Jinyoung Anna Jin, Director, Charles B. Wang Center, Stony Brook University
Jinyoung Anna Jin, Ph.D., is an art historian, curator, and author specializing in modern and contemporary Korean art within global and transnational contexts. She serves as the director of Asian art and culture at Stony Brook University’s Charles B. Wang Center, and teaches in Asian and Asian American studies. Her research examines Cold War cultural exchanges, socialist modernism, and overlooked artistic networks linking Asia, Latin America, and beyond. Jin is the author of Art, War, and Exile in Modern Korea: Rethinking the Life and Work of Lee Qoede (2025). Through exhibitions, publications, and film projects, she works to reconnect marginalized artists and overlooked histories to broader global narratives. www.jinyoungannajin.com
Half a History: Restoring the Missing North to Modern Korean Art
The history of modern Korean art remains structurally incomplete, shaped not only by colonial rupture and postwar reconstruction but also by Cold War divisions. Artists who defected to North Korea have been systematically erased from textbooks, academic study, and wider cultural recognition, including major figures such as Lee Qoede (1913–1965), Bae Unseong (1900–1978), Kim Yongjun (1904–1967), Kim Manhyeong (1916–1984), Kil Jinseop (1907–1975), Chong Hyeonung (1910–1976), Lee Yeoseong (1913–?), Mun Haksu (1916–1988), and Park Munwon (1920–1973). Many of these artists were already central to artistic discourse before their defections and later became key contributors to North Korean art institutions, where they actively shaped debates on new visual languages and the future of North Korean art. Their exclusion from dominant narratives reveals the structural limitations of modern art history in South Korea.

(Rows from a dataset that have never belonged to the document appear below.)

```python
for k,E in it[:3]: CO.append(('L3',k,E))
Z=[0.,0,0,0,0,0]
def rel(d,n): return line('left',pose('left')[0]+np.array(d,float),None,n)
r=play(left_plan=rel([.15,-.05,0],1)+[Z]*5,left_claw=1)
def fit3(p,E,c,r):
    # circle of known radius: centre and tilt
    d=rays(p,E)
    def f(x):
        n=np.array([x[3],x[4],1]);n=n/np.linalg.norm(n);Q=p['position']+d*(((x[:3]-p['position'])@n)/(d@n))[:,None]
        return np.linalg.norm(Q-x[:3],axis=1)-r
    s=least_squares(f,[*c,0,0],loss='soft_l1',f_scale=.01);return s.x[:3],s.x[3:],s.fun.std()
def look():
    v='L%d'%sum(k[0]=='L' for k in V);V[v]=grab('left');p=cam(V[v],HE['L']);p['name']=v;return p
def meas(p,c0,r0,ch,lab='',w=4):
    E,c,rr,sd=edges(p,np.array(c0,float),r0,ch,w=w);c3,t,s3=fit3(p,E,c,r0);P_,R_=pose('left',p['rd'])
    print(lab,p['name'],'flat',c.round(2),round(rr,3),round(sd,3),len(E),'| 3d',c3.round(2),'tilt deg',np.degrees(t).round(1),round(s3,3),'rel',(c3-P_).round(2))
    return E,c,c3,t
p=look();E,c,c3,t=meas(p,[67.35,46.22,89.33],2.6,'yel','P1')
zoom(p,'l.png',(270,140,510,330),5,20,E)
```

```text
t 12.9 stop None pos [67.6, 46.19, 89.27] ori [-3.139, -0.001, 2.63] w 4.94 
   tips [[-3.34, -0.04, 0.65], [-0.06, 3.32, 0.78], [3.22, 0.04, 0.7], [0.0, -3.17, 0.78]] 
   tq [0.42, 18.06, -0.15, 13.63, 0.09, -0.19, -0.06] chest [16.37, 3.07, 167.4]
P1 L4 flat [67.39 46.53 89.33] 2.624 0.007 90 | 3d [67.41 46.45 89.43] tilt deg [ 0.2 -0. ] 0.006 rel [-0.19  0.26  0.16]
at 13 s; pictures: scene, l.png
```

Modernism has long been framed through a Eurocentric model that casts non-Western artists as derivative. This limitation becomes especially clear in the case of North Korean defector artists, as their work has been confined within rigid ideological interpretations.
This presentation moves beyond “recovering” these artists, examining their efforts to construct a national art aligned with leftist movements and repositioning them within the broader trajectory of global modernism. It argues that the inclusion of defector artists is essential to completing modern Korean art history, a history that reveals Korean artists as active participants in global networks linking Mexico, Eastern Europe, and East Asia.